Mais l'explosion des NTI à partir de 1990 et la montée en puissance d'une économie de plus en plus dématérialisée et cognitive ont fait voler en éclat ces conceptions classiques de l'urbanisme, héritées de l'après-guerre. Le fulgurant développement du Web, qui en 15 ans, de 1990 à 2004, a déjà relié entre eux 750 millions de terriens est d'abord un phénomène urbain et, à ce titre, il est évidemment en train de bouleverser complètement l'organisation et les finalités économiques, sociales et politiques de nos villes. Grâce à l'essor irrésistible de l'Internet, l'habitat intelligent, communiquant et interactif est en train de devenir une réalité qui ne s'appuie plus seulement sur les réseaux numériques physiques, téléphone, fibres optiques, réseaux électriques, mais de plus en plus sur de nouveaux modes de communication sans fil qui vont accélérer l'avènement d'un véritable village planétaire numérique que n'aurait pas renié Mac Luhan.

Avec le fantastique développement et l'utilisation combinée de ces nouvelles technologies de transmissions sans fils à très haut débit, la barre symbolique du milliard de terriens reliés au Net devrait être atteinte dès 2007 et il est fort probable que la totalité des quatre milliards de terriens vivant dans les villes en 2020 sera connectée au Net. Mais ce qu'il faut bien,comprendre, c'est que ces citadins en 2020 bénéficieront, grâce à l'Internet de prochaine génération, baptisé Fast TCP, d'une vitesse de connexion au Web qui ne se comptera plus en Mbits, comme aujourd'hui, mais en Gbits ! Le Japon et les Etats-Unis expérimentent déjà cet Internet du futur qui permettra demain de télécharger un film, une discothèque ou une encyclopédie entière, en quelques secondes. En outre, grâce au nouveau protocole IPV6, l'Internet disposera d'un nombre d'adresses Internet quasi illimité et tous nos objets familiers, mais aussi nos immeubles, nos logements, nos voitures, auront leur site Web et seront donc interconnectés au Net pendant toute leur durée de vie. La généralisation de cet Internet ultrarapide, et sa superposition à l'ensemble des objets qui composent notre monde physique, auront des conséquences économiques et sociales majeures dans bien d'autres secteurs que ceux du divertissement. On imagine, en effet, les immenses possibilités qui vont être offertes par ce type de connexion en matière de télésurveillance, de télémédecine et d'assistance médicale à domicile, un domaine qui devrait littéralement exploser, compte tenu du vieillissement accéléré de notre population.

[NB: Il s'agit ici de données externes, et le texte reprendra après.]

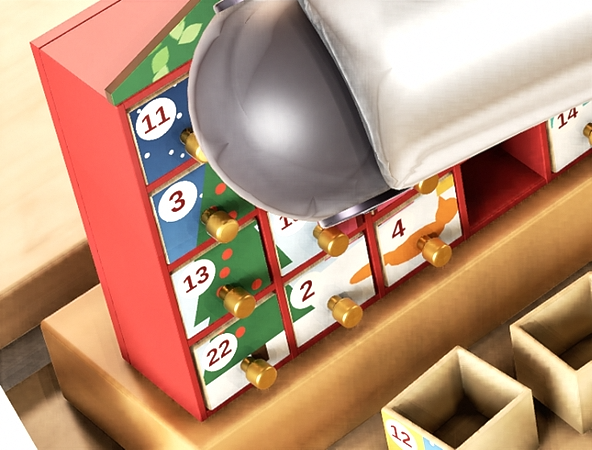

Cet Internet ultrarapide devrait également faciliter et développer de manière considérable le télétravail et l'enseignement à distance et pourrait ainsi contribuer de manière puissante à réduire nos déplacements quotidiens domicile-bureau et à décongestionner nos villes souvent au bord de la paralysie en matière de circulation routière. Les flux de circulation routière seront eux-mêmes optimisés et contrôlés en temps réel grâce au Net de prochaine génération.Dans un tel scénario tout à fait réaliste, c'est donc bien une nouvelle économie numérique urbaine, centrée sur les besoins personnels de l'utilisateur, qui se met en place dans nos villes. Cette accélération technologique rend encore plus vital l'effort d'adaptation politique, sociale, économique et culturelle que doit mener à bien notre pays pour tirer pleinement partie des immenses potentialités de créativité, d'innovation et de développement que va permettre d'ici seulement une décennie cette économie d'abondance numérique.